I am driven by these speculations about the “art” that might emerge at the point where art ends, after which it could be approached only by nonhuman or more-than-human awareness. I’m trying to get as close as possible to a paradox: subjectivity without culture, without an anthropocentric point of view.
This question reminds me of a project I made in 2010 called Songs During the War, where many of these formative ideas were crystallized. The work is a short parable in which I proposed a hypothesis: what if, in the final moments of humanity, the last five women and men on Earth decided to make an artwork? It would be the last human artwork, with all the implications implied by this fact. In the story, the last group of humans encounter a long-abandoned amphitheater. Knowing and feeling that their end is coming, they carry out one last mission to affirm their existence: to perform the role of Neanderthals, executing modest rituals and household activities, until their extinction.
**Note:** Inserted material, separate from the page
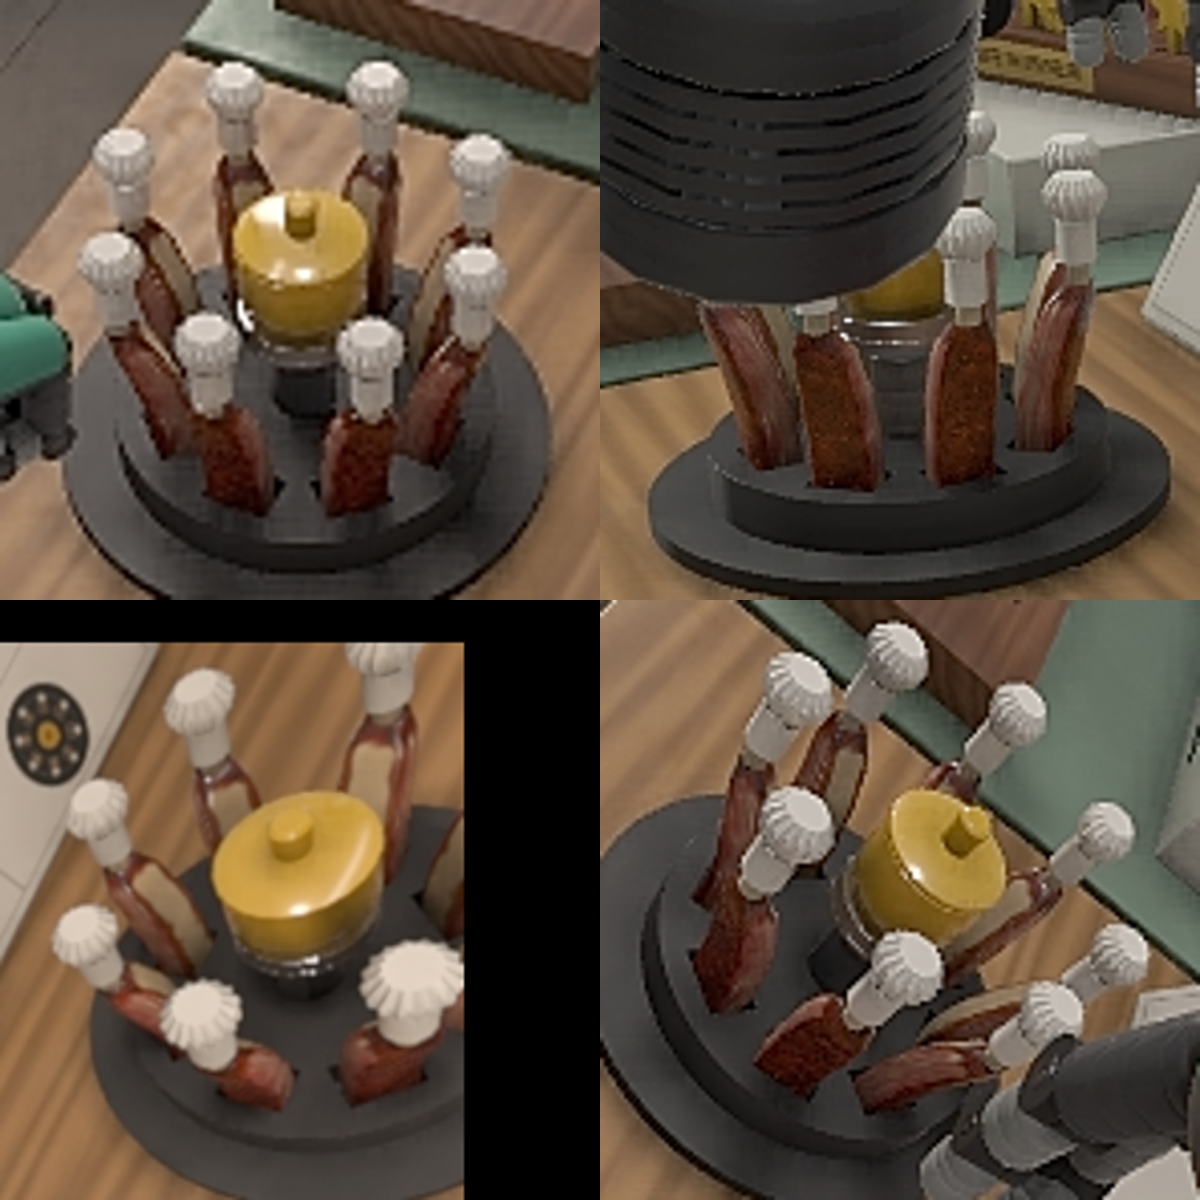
There is a beautiful, paradoxical gift as a result of this last artistic operation: if the only beings who can measure time are time-traveling through this performance, back before evolution dictated it would be Homo sapiens that survived over Neanderthals, it is impossible to deny that the traveling back into the past is really taking place. Time, language, representation, and meaning is theirs. Traveling in the opposite direction to the flow of time—denied by Einstein’s Special Theory of Relativity—is in this case perfectly achievable.
In this way, space-time is exposed to one last ghastly, dissonant fold, like two mirrors or two microphones facing each other and producing infinite feedback. With this act, we arrive at the edges of anthropocentric representational systems and art itself—its ultimate ending.